Nowadays, application-specific development environments play an increasingly important role for power electronic designers. They aim to reduce costs, time to market and required design expertise and to increase market share by setting up a development environment, assisting the designer and allows building of resonant operated power supplies.
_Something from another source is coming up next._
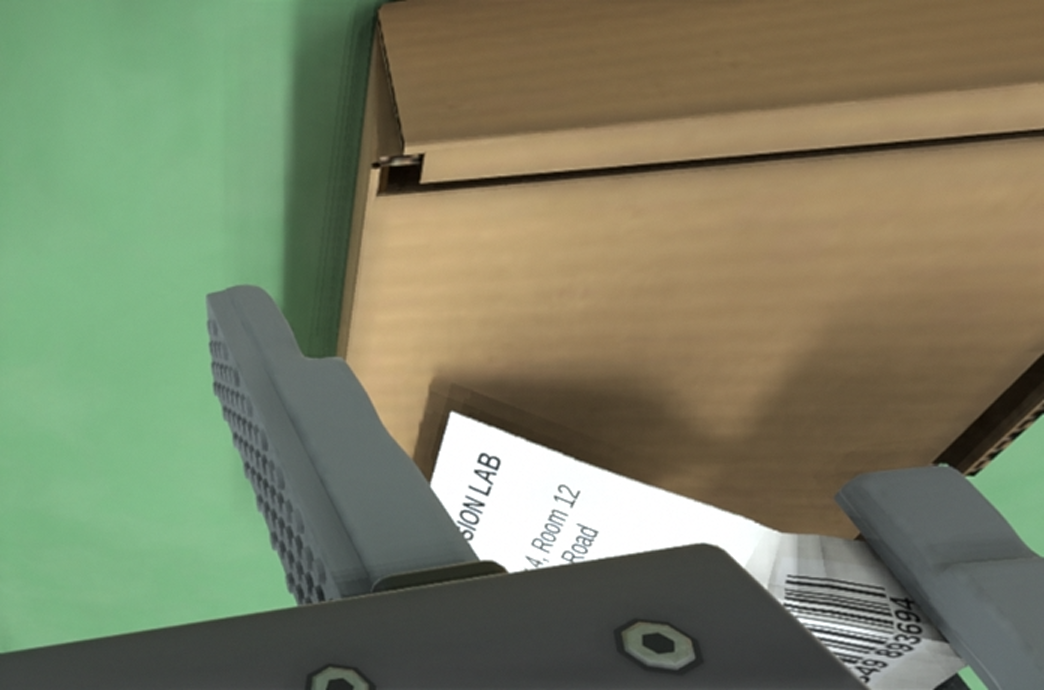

In the project RPC-HVTS-DCS such an environment is developed for very low frequency (VLF) true sinus high-voltage test systems (HVTS) (Fig. 1 and Fig. 2) [1-5] and DC-sources (DCS) (Fig. 3) [6] [7]. The following models are developed an integrated in the development environment:

  • A computer aided DC and AC analysis (CAA) of resonant operated power electronic circuitry based on a computer algebra system. 
  • Design of power electronic and control circuitry based on high-voltage (HV) cascade, current-controller (I-controller) models and generalized averaging techniques. It is supported by (a). 
  • Design of magnetic components, taking care of intra/inter winding and stray capacitances of high voltage windings and high-frequency effects.
  • Thermal design using approximate thermal modelling of power semiconductors and magnetic components.
  • The availability of novel macro models for power electronic circuits and characteristics for loaded HV-cascades (b) supporting small and large signal modelling should enable total VLF-generator simulation e.g. for control design, models for magnetic components with respect to electrical (c) and thermal behaviour (d) upgrades PLECS and simulation results. 
  • Computer aided optimisation (CAO) of the power circuitry and magnetic components with respect to selected cost functions which might be efficiency, weight, current and voltage stress of components by applying modern numerical optimisation algorithms.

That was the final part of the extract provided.